A CRITICAL INVESTIGATION OF SCS-CN METHODOLOGY FOR RAINFALL-RUNOFF MODELLING

Abstract

Modelling surface runoff is of paramount importance to tackle issues arising due to scarcity as well as abundance of water and to adequately manage the water-dependent societal requirements. The Soil Conservation Service-Curve Number (SCS-CN) method is an age-old, globally popular method for estimating direct surface runoff resulting from incident rainfall. In spite of its widespread applications, the CN method shows certain structural inconsistencies and deficiencies that require attention. It shows abrupt changes during runoff computations due to sudden jumps in CN values for the changing antecedent moisture condition (AMC). Additionally, applying CN look-up tables with a fixed initial abstraction coefficient (λ) and without slope adjustments results in severe underestimation of surface runoff in steep watersheds. Furthermore, there are areas where the usage of the CN method is limited or unexplored, such as associating CN with the return period and duration of large storms (t > 1 day) to predict design flood and coupling the SCS-CN method with the Universal Soil Loss Equation (USLE) to estimate design sediment yield for designing water and soil conservation systems. Therefore, it is imperative to address the aforementioned issues and develop/modify the new/existing approaches for improving the efficiency of the CN methodology.
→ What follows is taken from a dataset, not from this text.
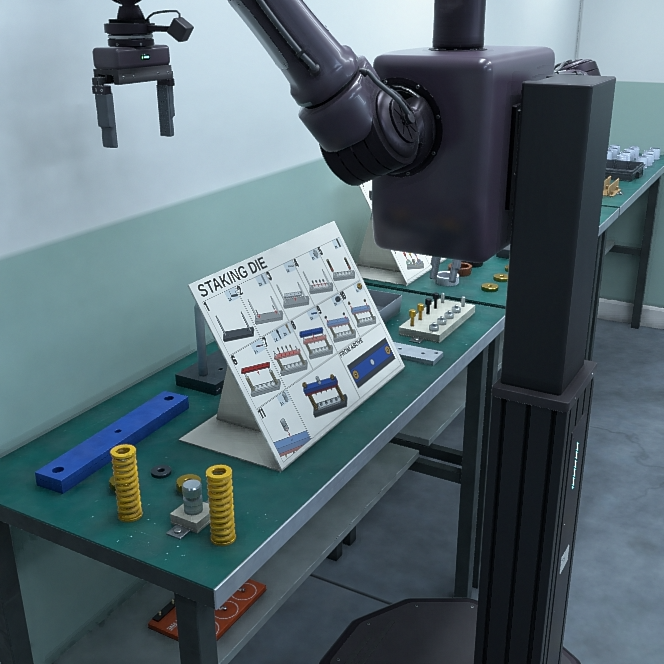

A simplistic novel approach was developed to account the antecedent moisture in the original SCS-CN method to prevent abrupt jumps in the CN values for runoff estimation and to accurately derive the CN values for watersheds. Using the CNs derived from observed events, the proposed model accurately predicted runoff in 36 US watersheds showing higher NSE (mean = 0.53, IQR = 0.37-0.63) and RMSE (IQR = 5.25 to 9.52 mm) values. Also, the proposed model outperformed the existing four CN models in the Godavari sub-basins when RS-based CNs were used for runoff prediction, achieving the highest NNSE of 0.642 and the lowest RMSE and MAE values of 8.98 mm and 6.64 mm, respectively. Further, the proposed model exhibited the best correlation between CN and its associated rainfall (highest R2 values among the tested models) in 36 US watersheds, substantiating the rationality of the model. The empirical moisture content showed a significant correlation with the in-situ water content indicating the potential of the CN methodology to accurately estimate the soil moisture.